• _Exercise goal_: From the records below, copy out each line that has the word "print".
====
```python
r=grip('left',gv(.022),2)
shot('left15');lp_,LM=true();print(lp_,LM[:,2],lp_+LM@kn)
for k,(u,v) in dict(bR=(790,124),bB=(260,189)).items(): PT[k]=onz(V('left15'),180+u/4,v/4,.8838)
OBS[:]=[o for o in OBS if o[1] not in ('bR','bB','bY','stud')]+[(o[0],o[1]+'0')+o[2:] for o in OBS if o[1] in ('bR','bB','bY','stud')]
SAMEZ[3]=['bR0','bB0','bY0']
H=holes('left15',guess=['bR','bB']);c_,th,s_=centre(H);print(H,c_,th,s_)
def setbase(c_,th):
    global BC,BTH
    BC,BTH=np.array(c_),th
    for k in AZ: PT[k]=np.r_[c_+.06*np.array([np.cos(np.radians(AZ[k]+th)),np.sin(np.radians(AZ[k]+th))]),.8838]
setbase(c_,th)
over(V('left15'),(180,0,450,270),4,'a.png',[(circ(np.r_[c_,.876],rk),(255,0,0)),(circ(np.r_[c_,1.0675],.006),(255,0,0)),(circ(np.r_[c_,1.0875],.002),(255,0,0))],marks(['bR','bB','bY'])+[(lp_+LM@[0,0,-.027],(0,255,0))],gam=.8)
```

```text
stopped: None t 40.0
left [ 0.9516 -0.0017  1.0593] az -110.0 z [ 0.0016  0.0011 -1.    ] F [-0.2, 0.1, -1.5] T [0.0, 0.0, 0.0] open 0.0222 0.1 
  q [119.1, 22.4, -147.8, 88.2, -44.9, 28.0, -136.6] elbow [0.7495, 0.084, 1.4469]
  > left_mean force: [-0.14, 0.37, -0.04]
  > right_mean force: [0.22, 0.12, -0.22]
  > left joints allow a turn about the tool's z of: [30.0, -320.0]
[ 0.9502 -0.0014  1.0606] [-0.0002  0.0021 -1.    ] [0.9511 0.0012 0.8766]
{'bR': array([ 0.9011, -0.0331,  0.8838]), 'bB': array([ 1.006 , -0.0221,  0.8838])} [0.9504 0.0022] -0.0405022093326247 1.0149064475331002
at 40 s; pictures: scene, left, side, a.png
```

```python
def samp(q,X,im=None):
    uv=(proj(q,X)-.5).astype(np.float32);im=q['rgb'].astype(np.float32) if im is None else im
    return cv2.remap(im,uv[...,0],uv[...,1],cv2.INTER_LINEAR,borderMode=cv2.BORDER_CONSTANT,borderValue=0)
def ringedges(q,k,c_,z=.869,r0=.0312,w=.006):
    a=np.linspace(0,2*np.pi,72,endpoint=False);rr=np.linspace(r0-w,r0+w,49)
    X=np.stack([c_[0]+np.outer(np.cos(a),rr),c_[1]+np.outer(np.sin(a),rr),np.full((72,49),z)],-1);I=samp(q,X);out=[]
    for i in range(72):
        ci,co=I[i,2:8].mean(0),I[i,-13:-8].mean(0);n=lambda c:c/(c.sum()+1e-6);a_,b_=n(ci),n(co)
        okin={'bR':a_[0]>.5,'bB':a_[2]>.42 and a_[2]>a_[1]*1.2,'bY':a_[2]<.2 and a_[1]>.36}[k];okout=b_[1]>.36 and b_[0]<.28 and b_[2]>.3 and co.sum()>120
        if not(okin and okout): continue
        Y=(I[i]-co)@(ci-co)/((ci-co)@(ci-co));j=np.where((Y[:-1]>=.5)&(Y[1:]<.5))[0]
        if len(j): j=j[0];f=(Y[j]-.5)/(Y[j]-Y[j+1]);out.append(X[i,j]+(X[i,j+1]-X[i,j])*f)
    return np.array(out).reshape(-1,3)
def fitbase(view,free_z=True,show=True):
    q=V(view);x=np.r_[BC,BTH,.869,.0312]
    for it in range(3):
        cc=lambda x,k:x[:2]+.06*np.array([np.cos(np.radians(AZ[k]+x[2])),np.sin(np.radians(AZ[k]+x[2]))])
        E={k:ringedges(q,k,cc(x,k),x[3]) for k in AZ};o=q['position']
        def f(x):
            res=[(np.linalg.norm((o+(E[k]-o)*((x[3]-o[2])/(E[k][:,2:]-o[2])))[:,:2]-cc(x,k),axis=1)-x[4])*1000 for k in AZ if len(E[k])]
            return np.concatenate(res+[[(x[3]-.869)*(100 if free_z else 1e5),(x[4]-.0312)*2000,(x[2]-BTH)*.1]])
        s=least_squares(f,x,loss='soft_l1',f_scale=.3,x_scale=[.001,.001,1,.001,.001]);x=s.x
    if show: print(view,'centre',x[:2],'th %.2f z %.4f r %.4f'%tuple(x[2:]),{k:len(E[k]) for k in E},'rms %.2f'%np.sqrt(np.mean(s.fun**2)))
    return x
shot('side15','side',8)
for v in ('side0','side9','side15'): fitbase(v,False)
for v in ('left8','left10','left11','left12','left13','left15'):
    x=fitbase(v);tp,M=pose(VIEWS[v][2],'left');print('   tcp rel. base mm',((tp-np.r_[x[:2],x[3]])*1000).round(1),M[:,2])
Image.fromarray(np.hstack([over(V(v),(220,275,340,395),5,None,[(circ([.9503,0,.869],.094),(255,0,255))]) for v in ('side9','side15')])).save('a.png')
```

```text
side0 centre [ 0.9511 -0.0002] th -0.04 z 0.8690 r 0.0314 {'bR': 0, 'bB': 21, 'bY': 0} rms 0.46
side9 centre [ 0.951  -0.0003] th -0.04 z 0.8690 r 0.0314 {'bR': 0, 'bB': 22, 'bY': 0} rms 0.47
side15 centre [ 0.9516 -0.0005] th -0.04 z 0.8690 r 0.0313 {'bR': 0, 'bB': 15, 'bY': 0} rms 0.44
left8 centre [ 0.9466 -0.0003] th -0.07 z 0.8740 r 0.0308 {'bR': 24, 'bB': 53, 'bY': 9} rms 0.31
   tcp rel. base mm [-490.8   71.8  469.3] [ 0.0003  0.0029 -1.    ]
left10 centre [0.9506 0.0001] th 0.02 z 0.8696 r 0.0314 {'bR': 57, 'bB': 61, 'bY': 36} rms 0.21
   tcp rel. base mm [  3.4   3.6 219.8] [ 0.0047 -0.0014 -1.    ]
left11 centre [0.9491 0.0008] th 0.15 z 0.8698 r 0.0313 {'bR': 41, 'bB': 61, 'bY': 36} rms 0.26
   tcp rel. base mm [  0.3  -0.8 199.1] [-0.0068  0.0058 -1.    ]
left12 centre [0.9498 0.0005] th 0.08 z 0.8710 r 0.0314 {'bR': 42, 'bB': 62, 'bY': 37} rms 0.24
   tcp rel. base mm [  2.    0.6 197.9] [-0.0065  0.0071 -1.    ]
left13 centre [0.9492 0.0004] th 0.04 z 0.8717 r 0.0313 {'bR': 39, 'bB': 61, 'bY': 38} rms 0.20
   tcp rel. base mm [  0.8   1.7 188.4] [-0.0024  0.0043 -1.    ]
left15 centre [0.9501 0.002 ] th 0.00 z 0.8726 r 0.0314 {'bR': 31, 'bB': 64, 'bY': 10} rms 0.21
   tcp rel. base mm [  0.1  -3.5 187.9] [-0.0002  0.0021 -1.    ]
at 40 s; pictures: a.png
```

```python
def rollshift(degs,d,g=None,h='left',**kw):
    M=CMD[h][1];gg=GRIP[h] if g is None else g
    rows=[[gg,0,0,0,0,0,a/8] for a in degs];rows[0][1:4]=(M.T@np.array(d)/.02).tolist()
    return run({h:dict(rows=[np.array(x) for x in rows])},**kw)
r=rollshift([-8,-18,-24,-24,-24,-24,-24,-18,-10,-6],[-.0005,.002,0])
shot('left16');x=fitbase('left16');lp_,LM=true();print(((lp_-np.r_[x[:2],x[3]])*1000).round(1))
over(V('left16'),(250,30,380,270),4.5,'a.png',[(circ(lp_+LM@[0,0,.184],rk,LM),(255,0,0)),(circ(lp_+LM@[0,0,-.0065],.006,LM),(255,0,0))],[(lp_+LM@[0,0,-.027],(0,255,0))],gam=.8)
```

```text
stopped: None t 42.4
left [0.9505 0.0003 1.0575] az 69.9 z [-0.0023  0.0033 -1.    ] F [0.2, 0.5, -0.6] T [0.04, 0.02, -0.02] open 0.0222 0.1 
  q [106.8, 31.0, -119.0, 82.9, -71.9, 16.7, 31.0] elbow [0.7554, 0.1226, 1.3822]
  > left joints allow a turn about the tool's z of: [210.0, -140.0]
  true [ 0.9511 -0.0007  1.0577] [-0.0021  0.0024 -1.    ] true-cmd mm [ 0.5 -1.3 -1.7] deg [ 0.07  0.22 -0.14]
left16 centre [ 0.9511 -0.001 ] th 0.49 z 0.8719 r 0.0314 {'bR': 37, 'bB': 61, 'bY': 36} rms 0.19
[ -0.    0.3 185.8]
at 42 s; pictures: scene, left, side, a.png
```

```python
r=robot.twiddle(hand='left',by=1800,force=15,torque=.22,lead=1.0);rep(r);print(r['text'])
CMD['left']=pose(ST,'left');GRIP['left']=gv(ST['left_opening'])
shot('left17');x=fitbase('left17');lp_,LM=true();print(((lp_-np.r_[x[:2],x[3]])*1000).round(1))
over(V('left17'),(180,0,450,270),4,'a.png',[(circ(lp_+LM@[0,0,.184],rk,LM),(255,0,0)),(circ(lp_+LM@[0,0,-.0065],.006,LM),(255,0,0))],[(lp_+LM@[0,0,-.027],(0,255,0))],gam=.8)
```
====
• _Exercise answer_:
shot('left15');lp_,LM=true();print(lp_,LM[:,2],lp_+LM@kn)
H=holes('left15',guess=['bR','bB']);c_,th,s_=centre(H);print(H,c_,th,s_)
    if show: print(view,'centre',x[:2],'th %.2f z %.4f r %.4f'%tuple(x[2:]),{k:len(E[k]) for k in E},'rms %.2f'%np.sqrt(np.mean(s.fun**2)))
    x=fitbase(v);tp,M=pose(VIEWS[v][2],'left');print('   tcp rel. base mm',((tp-np.r_[x[:2],x[3]])*1000).round(1),M[:,2])
shot('left16');x=fitbase('left16');lp_,LM=true();print(((lp_-np.r_[x[:2],x[3]])*1000).round(1))
r=robot.twiddle(hand='left',by=1800,force=15,torque=.22,lead=1.0);rep(r);print(r['text'])
shot('left17');x=fitbase('left17');lp_,LM=true();print(((lp_-np.r_[x[:2],x[3]])*1000).round(1))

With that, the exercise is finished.